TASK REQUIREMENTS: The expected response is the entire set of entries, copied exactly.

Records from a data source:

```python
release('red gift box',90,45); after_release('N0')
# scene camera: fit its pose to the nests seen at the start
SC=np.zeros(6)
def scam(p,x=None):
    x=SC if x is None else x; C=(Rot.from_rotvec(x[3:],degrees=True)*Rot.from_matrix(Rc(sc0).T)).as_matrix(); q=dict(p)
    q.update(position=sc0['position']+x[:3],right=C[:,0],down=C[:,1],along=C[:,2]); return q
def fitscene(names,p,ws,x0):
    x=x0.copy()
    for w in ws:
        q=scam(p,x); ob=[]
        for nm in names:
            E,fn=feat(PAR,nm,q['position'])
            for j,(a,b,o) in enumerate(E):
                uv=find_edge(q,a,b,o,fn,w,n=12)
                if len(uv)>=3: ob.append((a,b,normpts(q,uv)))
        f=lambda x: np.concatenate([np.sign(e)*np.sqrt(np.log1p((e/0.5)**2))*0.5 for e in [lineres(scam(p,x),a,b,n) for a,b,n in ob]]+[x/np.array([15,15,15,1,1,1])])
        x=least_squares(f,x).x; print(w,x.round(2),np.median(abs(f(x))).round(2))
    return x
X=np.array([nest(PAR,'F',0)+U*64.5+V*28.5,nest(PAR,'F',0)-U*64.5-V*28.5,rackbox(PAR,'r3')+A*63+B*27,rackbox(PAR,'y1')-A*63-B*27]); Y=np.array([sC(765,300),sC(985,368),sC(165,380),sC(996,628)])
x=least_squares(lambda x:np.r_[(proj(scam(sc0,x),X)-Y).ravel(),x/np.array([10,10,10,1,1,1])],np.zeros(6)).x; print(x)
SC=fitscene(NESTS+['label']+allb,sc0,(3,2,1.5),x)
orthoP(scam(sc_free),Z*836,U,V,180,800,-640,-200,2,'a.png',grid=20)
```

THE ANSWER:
```python
release('red gift box',90,45); after_release('N0')
# scene camera: fit its pose to the nests seen at the start
SC=np.zeros(6)
def scam(p,x=None):
    x=SC if x is None else x; C=(Rot.from_rotvec(x[3:],degrees=True)*Rot.from_matrix(Rc(sc0).T)).as_matrix(); q=dict(p)
    q.update(position=sc0['position']+x[:3],right=C[:,0],down=C[:,1],along=C[:,2]); return q
def fitscene(names,p,ws,x0):
    x=x0.copy()
    for w in ws:
        q=scam(p,x); ob=[]
        for nm in names:
            E,fn=feat(PAR,nm,q['position'])
            for j,(a,b,o) in enumerate(E):
                uv=find_edge(q,a,b,o,fn,w,n=12)
                if len(uv)>=3: ob.append((a,b,normpts(q,uv)))
        f=lambda x: np.concatenate([np.sign(e)*np.sqrt(np.log1p((e/0.5)**2))*0.5 for e in [lineres(scam(p,x),a,b,n) for a,b,n in ob]]+[x/np.array([15,15,15,1,1,1])])
        x=least_squares(f,x).x; print(w,x.round(2),np.median(abs(f(x))).round(2))
    return x
X=np.array([nest(PAR,'F',0)+U*64.5+V*28.5,nest(PAR,'F',0)-U*64.5-V*28.5,rackbox(PAR,'r3')+A*63+B*27,rackbox(PAR,'y1')-A*63-B*27]); Y=np.array([sC(765,300),sC(985,368),sC(165,380),sC(996,628)])
x=least_squares(lambda x:np.r_[(proj(scam(sc0,x),X)-Y).ravel(),x/np.array([10,10,10,1,1,1])],np.zeros(6)).x; print(x)
SC=fitscene(NESTS+['label']+allb,sc0,(3,2,1.5),x)
orthoP(scam(sc_free),Z*836,U,V,180,800,-640,-200,2,'a.png',grid=20)
```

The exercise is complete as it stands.